The amendments in the update also simplify the accounting for income tases by doing the following:

 

  1. Requiring that an entity recognize a franchise tax (or similar tax) that is partially based on income-based tax and account for any incremental amount incurred as non-income-based tax.
  2. Requiring that an entity evaluate when a step up in the tax basis of goodwill should be considered part of the business combination in which the book goodwill was originally recognized and when it should be considered a separate transaction.
  3. Specifying that an entity is not required to allocate the consolidated amount of current and deferred tax expense to a legal entity that is not subject to tax in its separate financial statements.
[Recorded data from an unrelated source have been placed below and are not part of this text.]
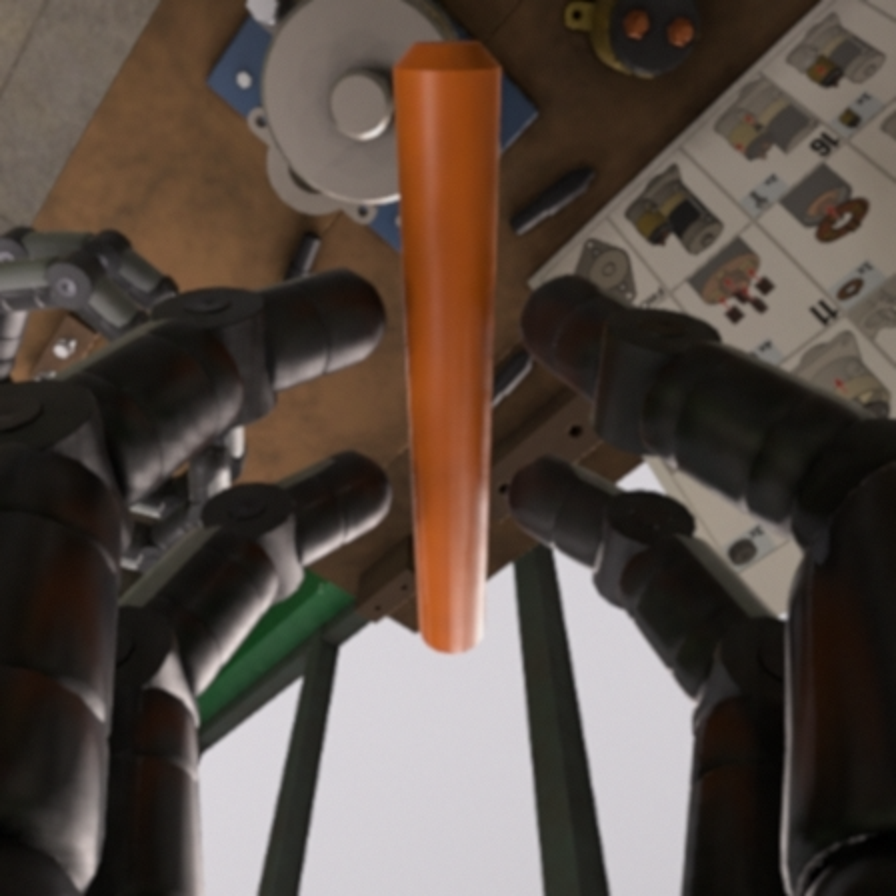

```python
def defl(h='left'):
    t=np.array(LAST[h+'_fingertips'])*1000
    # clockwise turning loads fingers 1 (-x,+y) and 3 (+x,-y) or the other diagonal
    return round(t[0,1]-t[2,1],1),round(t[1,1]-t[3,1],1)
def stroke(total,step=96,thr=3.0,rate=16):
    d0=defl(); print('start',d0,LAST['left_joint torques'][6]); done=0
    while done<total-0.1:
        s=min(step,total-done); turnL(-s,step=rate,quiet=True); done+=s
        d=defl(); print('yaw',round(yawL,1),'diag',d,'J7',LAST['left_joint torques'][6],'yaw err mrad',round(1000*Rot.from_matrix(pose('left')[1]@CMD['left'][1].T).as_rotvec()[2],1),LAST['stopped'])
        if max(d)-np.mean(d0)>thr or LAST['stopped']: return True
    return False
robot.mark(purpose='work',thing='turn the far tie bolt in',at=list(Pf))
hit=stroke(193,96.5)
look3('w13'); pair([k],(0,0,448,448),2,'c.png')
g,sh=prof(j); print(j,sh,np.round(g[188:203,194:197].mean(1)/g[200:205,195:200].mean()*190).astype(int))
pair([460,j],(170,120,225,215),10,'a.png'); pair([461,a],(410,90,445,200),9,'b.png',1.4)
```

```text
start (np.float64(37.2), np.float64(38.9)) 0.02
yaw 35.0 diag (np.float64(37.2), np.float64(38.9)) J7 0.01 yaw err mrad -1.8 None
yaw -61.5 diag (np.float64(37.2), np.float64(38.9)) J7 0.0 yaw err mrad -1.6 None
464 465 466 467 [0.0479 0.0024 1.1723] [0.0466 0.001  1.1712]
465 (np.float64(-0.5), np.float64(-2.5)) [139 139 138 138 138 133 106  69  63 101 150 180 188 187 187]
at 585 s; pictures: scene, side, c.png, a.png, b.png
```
However, an entity may elect to do (on entity-by-entity basis) for a legal entity that is both not subject to tax and disregarded by the taxing authority.
  4. Requiring that an entity reflect the effect of an enacted change in tax laws or rates in the annual effect tax rate computation in the interim period that includes the enactment date.
  5. Making minor Codification improvements for income taxes relating to employee stock ownership plans and investments in qualified affordable housing projects accounted for by using the equity method.

 

The Trust is evaluating the impact of ASU-2019-12, but currently believes it will not have a material effect on our consolidated financial statements.